Would that not send out the message that rocket attacks are a feasible means of exerting pressure?
Oz: If the return is an effective demilitarisation of the Gaza strip, I am sure at least 80 per cent of Israeli Jews will endorse such a deal – even in the present militant mood.
Are you among the 85 per cent of Israelis who want the offensive to continue until the strategic goals of destroying the tunnels and rockets are reached?
Oz: The only alternative to continuing the Israeli military operation is simply to follow Jesus Christ and turn the other cheek. I never agreed with Jesus Christ about the need to turn the other cheek to an enemy. Unlike European pacifists, I never believed the ultimate evil in the world is war. In my view, the ultimate evil in the world is aggression, and the only way to repel aggression is, unfortunately, by force.
That is where the difference lies between a European pacifist and an Israeli peacenik like myself. And if I may add a little anecdote: a relative of mine who survived the Nazi Holocaust in Theresienstadt always reminded her children and her grandchildren that her life was saved in 1945 not by peace demonstrators with placards and flowers but by soldiers and submachine guns.
What effect do the constant hostilities have on people?
Oz: A very bad effect. It increases the hatred, the bitterness, the suspicion, the mistrust. But this is the case with every war. It is a common sentimentalist assumption to hope that somehow the enemies will start understanding each other and liking each other and eventually they will reconcile and make peace. Throughout history, things have always worked the other way round. Enemies, with their hearts full of bitterness and hatred, sign a peace contract with clenched teeth and revengeful feelings. Then, in the course of time, eventually there may come a gradual emotional de-escalation.
Fifty years ago you wrote that "even an unavoidable occupation is a corrupting occupation."

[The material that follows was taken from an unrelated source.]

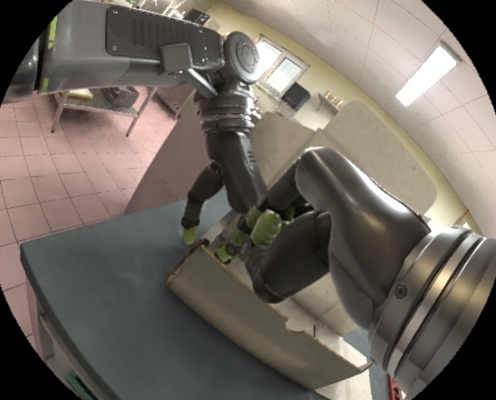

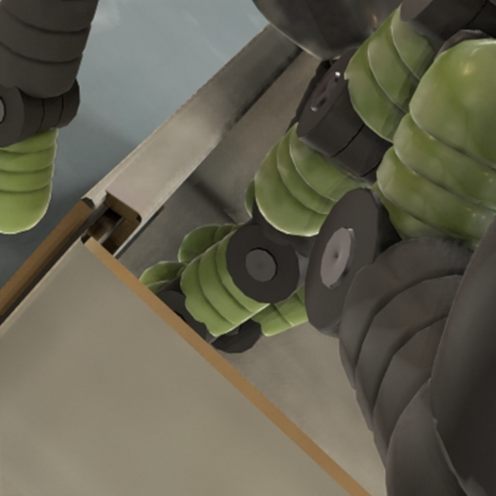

Oz: I do not always agree with myself, but here I still agree with myself. Occupation is corrupting, even if it is unavoidable. Brutality, chauvinism, narrow-mindedness, xenophobia are the usual syndromes of conflict and occupation. But the Israeli occupation of the West Bank is no longer unavoidable.
Had it not been you who started the interview, I would have asked: How are you?

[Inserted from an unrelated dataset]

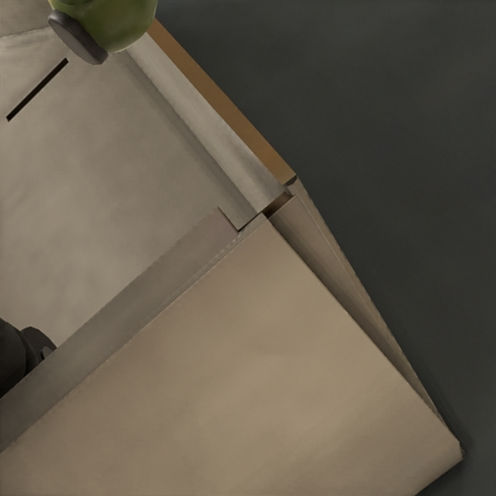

Oz: Well, personally I am not very well. I am just back from hospital after three surgeries and I am slowly recovering at home between one air raid siren and the next. During the air raid sirens we go to the shelter and wait there for a few moments and then try to continue our lives until the next alarm.
You were unable to take shelter in hospital...that seems terrifying.

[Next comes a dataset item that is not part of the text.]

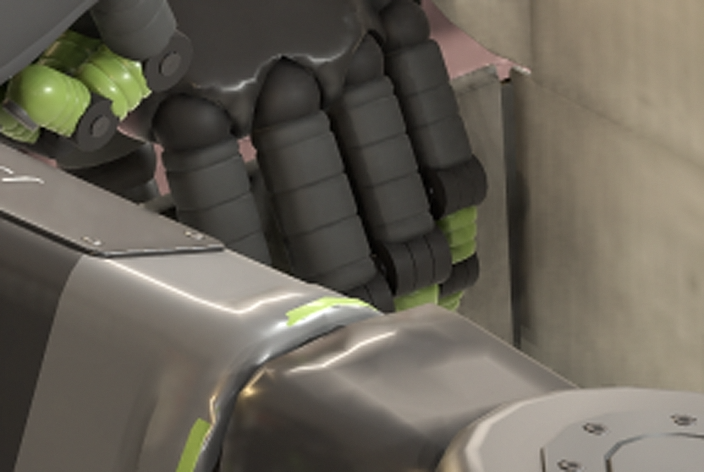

Oz: No, it is not. I have lived a long life and I have myself been on the battlefield two times. So it is only terrifying when I think of my grandchildren.
How secure can Israelis feel?
Oz: How secure can Jewish people feel on this planet? I think not about the last 20 or 50 years but about the last 2,000 years. But I will tell you what my hope and prayer for the future of Israel is: I would like to see Israel removed once and for all from the front pages of all the newspapers in the world and instead conquer, occupy and build settlements in the literary, arts, music and architecture supplements. This is my dream for the future.
Interview conducted by Dennis Stute
© Deutsche Welle 2014
Editors: Rob Mudge/Deutsche Welle and Aingeal Flanagan/Qantara.de
Amos Oz, born Amos Klausner, is a renowned Israeli novelist, journalist and professor of literature. His works have been translated into 42 languages, including Arabic. Oz, who was born in Jerusalem, is an advocate of the two-state solution for the Israeli-Palestinian conflict.